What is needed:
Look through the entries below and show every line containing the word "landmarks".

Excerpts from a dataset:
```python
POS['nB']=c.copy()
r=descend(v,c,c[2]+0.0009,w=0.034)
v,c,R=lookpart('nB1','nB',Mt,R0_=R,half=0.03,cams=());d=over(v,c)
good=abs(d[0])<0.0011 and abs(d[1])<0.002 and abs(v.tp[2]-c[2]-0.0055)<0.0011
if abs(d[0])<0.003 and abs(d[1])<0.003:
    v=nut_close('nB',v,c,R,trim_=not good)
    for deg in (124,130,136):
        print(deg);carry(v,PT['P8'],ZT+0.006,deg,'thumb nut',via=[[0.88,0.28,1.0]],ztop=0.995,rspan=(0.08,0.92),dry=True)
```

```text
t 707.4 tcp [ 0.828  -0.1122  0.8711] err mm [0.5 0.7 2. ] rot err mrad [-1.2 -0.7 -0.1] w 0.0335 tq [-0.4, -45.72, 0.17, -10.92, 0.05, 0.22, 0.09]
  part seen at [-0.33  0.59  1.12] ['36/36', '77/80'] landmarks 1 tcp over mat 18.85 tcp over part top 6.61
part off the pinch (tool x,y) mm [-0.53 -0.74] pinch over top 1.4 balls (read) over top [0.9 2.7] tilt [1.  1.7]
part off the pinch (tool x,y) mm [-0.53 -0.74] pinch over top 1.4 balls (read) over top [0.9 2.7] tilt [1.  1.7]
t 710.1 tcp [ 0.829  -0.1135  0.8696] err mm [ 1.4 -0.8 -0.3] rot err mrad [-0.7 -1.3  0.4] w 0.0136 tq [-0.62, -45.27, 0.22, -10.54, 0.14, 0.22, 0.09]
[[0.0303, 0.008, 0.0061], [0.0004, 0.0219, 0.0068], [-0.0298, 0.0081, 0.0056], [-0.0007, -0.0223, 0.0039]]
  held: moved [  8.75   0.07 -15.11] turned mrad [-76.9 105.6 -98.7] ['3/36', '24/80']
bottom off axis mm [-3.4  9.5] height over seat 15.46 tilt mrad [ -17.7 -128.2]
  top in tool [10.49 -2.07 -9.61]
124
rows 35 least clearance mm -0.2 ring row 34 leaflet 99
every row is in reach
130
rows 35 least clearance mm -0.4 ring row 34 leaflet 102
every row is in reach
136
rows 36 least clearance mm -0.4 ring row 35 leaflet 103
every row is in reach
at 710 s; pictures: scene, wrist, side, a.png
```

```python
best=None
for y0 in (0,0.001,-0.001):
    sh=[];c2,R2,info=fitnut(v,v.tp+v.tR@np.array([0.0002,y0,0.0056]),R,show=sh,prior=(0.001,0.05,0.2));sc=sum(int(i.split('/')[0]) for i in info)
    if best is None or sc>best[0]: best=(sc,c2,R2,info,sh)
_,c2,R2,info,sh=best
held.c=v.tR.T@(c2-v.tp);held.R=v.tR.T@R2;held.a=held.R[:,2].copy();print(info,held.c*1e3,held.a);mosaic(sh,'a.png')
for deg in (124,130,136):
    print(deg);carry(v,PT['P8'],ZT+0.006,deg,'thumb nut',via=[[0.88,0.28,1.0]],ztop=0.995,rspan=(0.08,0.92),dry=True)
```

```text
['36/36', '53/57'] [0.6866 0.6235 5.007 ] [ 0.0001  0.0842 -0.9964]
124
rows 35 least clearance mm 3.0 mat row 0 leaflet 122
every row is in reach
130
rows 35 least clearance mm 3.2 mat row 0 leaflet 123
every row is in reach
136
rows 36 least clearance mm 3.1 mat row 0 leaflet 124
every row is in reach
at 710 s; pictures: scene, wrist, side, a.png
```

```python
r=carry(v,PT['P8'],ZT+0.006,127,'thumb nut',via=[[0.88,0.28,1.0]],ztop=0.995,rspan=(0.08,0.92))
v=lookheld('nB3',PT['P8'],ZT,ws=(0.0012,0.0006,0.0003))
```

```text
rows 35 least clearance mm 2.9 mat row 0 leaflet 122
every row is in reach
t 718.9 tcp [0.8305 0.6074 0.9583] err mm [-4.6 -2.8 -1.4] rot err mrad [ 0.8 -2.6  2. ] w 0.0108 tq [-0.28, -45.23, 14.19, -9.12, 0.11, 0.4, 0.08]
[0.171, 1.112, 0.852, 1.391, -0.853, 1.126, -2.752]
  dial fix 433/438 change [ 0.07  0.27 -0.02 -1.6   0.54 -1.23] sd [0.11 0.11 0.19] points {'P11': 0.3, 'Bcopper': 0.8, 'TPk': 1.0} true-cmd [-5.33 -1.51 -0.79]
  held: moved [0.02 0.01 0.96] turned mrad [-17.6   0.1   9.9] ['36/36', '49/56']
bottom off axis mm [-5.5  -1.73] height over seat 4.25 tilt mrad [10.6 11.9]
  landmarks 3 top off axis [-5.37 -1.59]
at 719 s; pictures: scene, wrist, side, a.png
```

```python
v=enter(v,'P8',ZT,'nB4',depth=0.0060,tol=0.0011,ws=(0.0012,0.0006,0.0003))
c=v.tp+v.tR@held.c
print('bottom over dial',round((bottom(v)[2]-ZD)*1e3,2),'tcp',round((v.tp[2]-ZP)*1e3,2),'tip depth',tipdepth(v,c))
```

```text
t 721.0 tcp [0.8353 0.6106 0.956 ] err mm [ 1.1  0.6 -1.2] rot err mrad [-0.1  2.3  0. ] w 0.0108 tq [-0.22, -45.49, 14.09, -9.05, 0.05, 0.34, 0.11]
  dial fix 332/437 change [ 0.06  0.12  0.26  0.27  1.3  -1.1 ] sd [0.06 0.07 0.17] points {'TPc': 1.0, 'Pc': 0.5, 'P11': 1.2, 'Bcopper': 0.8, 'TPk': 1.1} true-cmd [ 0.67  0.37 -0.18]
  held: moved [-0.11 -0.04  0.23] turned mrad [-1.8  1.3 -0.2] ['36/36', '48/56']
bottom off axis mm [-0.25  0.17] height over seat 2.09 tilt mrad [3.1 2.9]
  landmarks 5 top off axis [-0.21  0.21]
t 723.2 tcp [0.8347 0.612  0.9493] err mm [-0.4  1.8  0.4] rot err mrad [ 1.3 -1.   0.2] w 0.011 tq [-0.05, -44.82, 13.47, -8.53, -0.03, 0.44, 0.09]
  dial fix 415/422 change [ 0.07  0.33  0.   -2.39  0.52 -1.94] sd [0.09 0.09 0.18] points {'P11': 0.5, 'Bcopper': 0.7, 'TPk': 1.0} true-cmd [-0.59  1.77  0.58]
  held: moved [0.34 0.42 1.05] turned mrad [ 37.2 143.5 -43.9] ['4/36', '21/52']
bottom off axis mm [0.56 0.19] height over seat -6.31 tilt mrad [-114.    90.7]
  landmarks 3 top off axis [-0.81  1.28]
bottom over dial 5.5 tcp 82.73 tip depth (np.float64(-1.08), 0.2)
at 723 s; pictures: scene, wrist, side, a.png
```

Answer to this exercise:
  part seen at [-0.33  0.59  1.12] ['36/36', '77/80'] landmarks 1 tcp over mat 18.85 tcp over part top 6.61
  landmarks 3 top off axis [-5.37 -1.59]
  landmarks 5 top off axis [-0.21  0.21]
  landmarks 3 top off axis [-0.81  1.28]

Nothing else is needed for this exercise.